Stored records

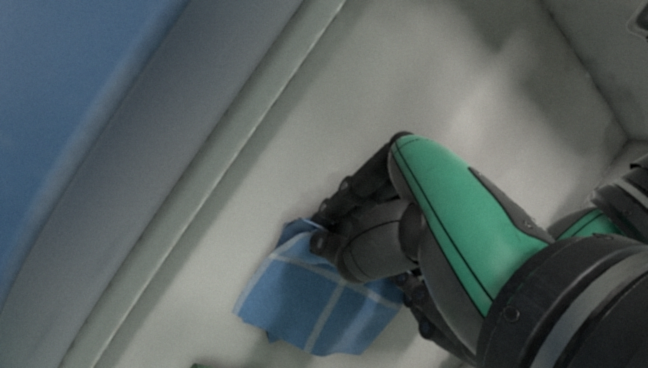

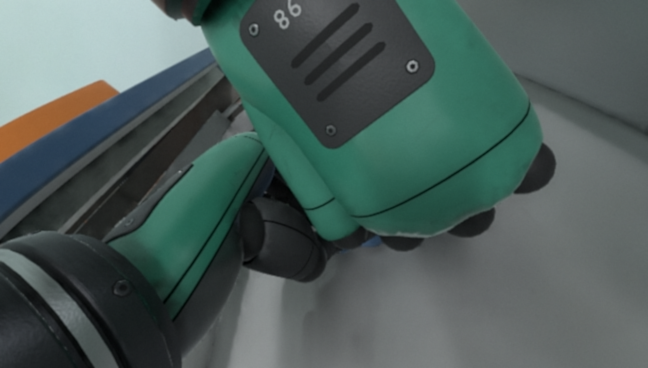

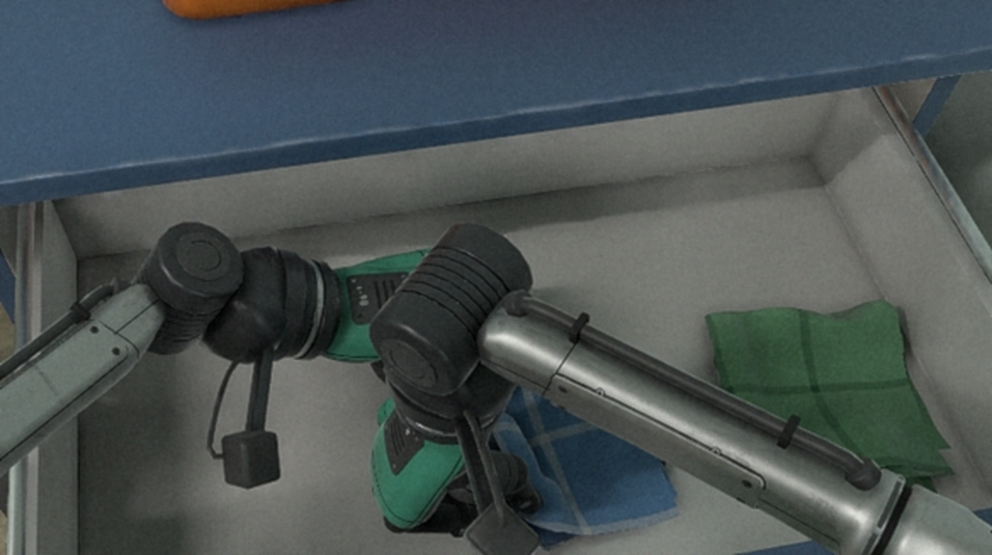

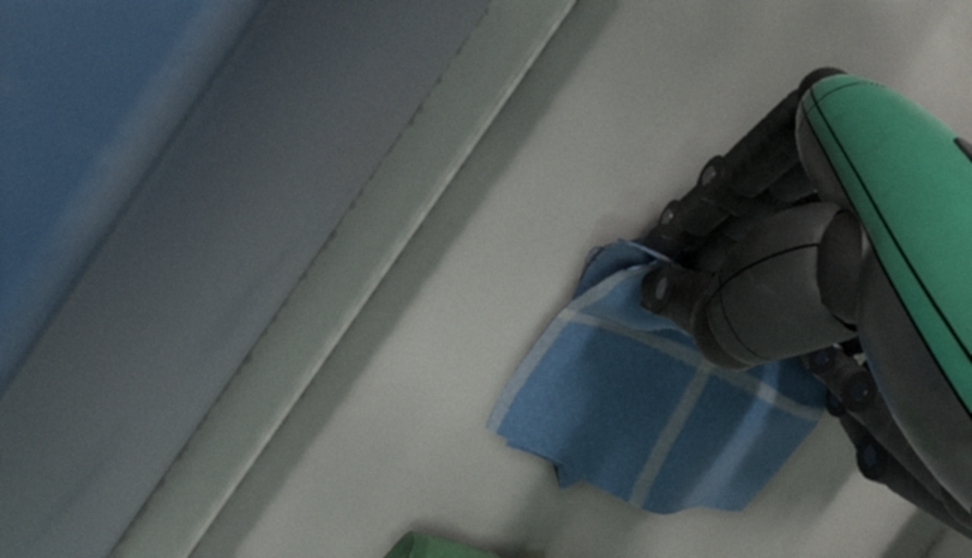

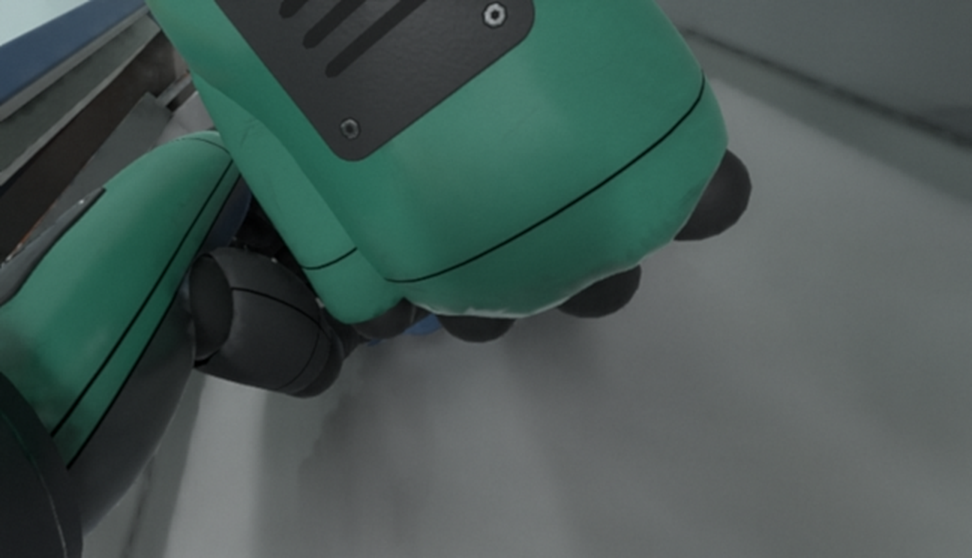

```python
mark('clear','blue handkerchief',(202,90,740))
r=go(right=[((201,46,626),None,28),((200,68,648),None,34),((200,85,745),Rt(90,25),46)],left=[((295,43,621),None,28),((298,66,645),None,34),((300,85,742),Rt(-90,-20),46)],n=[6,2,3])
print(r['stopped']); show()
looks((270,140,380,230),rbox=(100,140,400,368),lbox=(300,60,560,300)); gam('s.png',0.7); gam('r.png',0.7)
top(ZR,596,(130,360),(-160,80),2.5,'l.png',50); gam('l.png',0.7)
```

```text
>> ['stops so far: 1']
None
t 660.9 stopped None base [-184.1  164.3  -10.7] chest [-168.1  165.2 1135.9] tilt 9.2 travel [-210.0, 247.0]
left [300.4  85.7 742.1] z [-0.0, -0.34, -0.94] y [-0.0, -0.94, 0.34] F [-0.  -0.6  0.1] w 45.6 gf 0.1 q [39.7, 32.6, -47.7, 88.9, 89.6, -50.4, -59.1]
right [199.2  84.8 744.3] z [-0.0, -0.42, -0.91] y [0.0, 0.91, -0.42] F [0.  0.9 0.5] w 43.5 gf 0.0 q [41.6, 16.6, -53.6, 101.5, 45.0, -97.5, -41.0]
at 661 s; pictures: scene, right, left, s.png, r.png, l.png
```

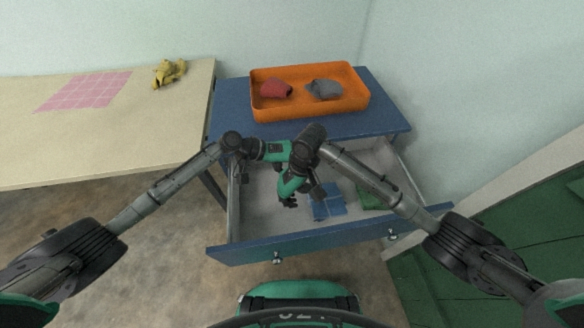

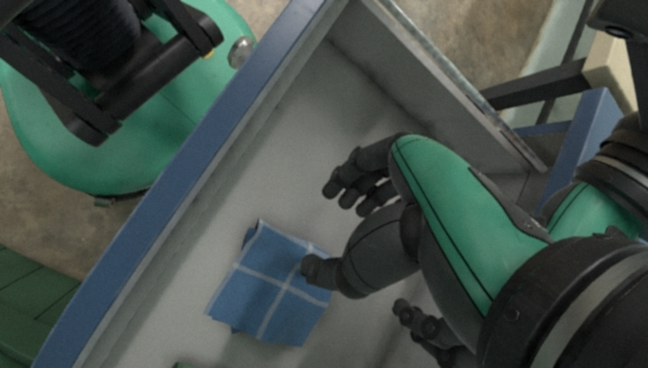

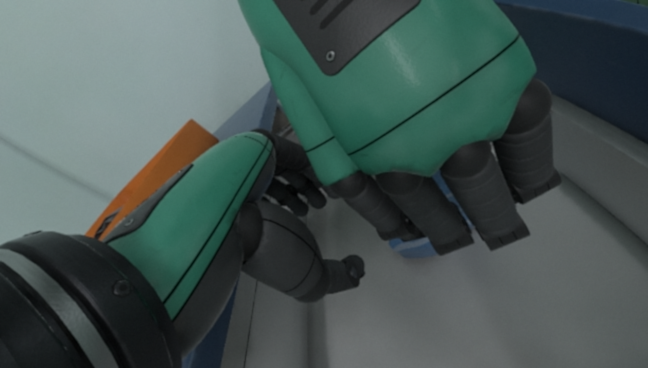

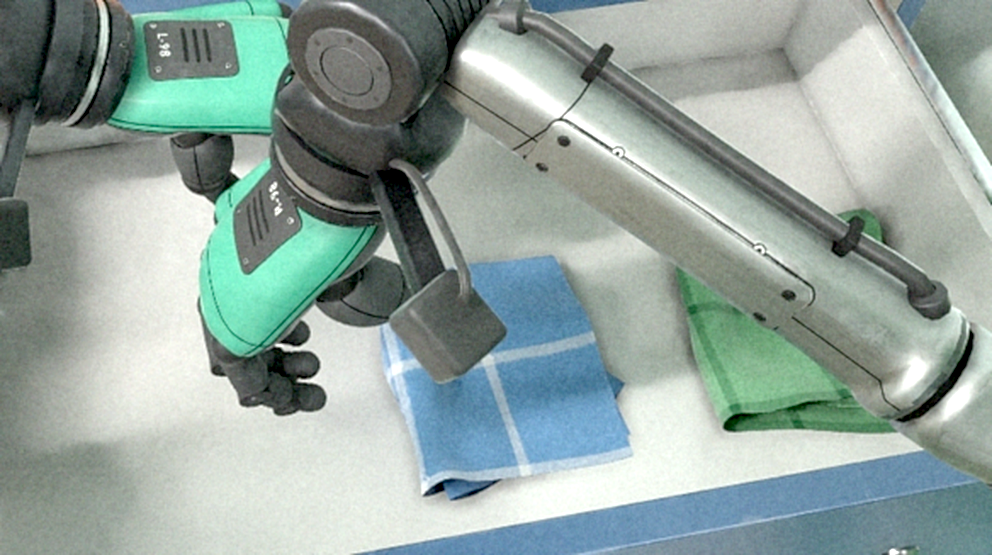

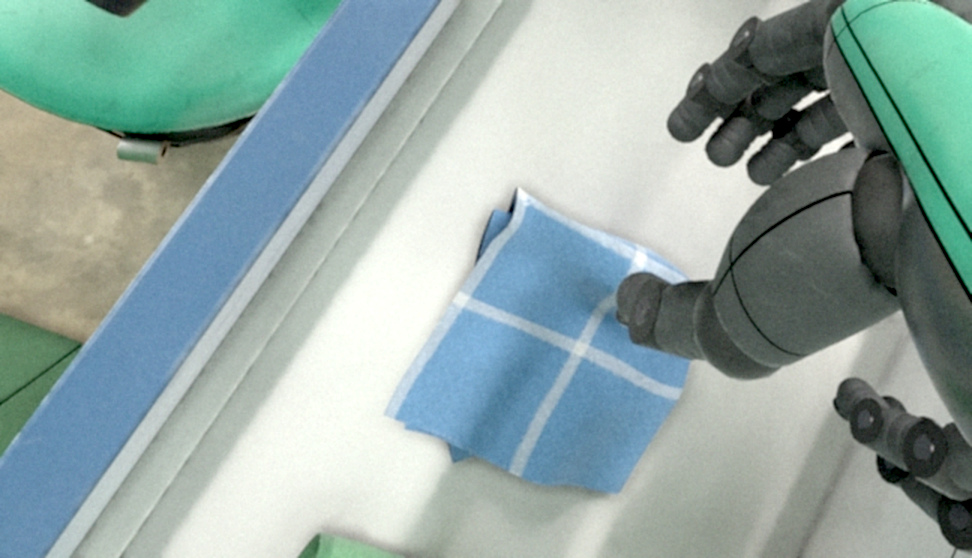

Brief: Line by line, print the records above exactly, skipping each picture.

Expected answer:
```python
mark('clear','blue handkerchief',(202,90,740))
r=go(right=[((201,46,626),None,28),((200,68,648),None,34),((200,85,745),Rt(90,25),46)],left=[((295,43,621),None,28),((298,66,645),None,34),((300,85,742),Rt(-90,-20),46)],n=[6,2,3])
print(r['stopped']); show()
looks((270,140,380,230),rbox=(100,140,400,368),lbox=(300,60,560,300)); gam('s.png',0.7); gam('r.png',0.7)
top(ZR,596,(130,360),(-160,80),2.5,'l.png',50); gam('l.png',0.7)
```

```text
>> ['stops so far: 1']
None
t 660.9 stopped None base [-184.1  164.3  -10.7] chest [-168.1  165.2 1135.9] tilt 9.2 travel [-210.0, 247.0]
left [300.4  85.7 742.1] z [-0.0, -0.34, -0.94] y [-0.0, -0.94, 0.34] F [-0.  -0.6  0.1] w 45.6 gf 0.1 q [39.7, 32.6, -47.7, 88.9, 89.6, -50.4, -59.1]
right [199.2  84.8 744.3] z [-0.0, -0.42, -0.91] y [0.0, 0.91, -0.42] F [0.  0.9 0.5] w 43.5 gf 0.0 q [41.6, 16.6, -53.6, 101.5, 45.0, -97.5, -41.0]
at 661 s; pictures: scene, right, left, s.png, r.png, l.png
```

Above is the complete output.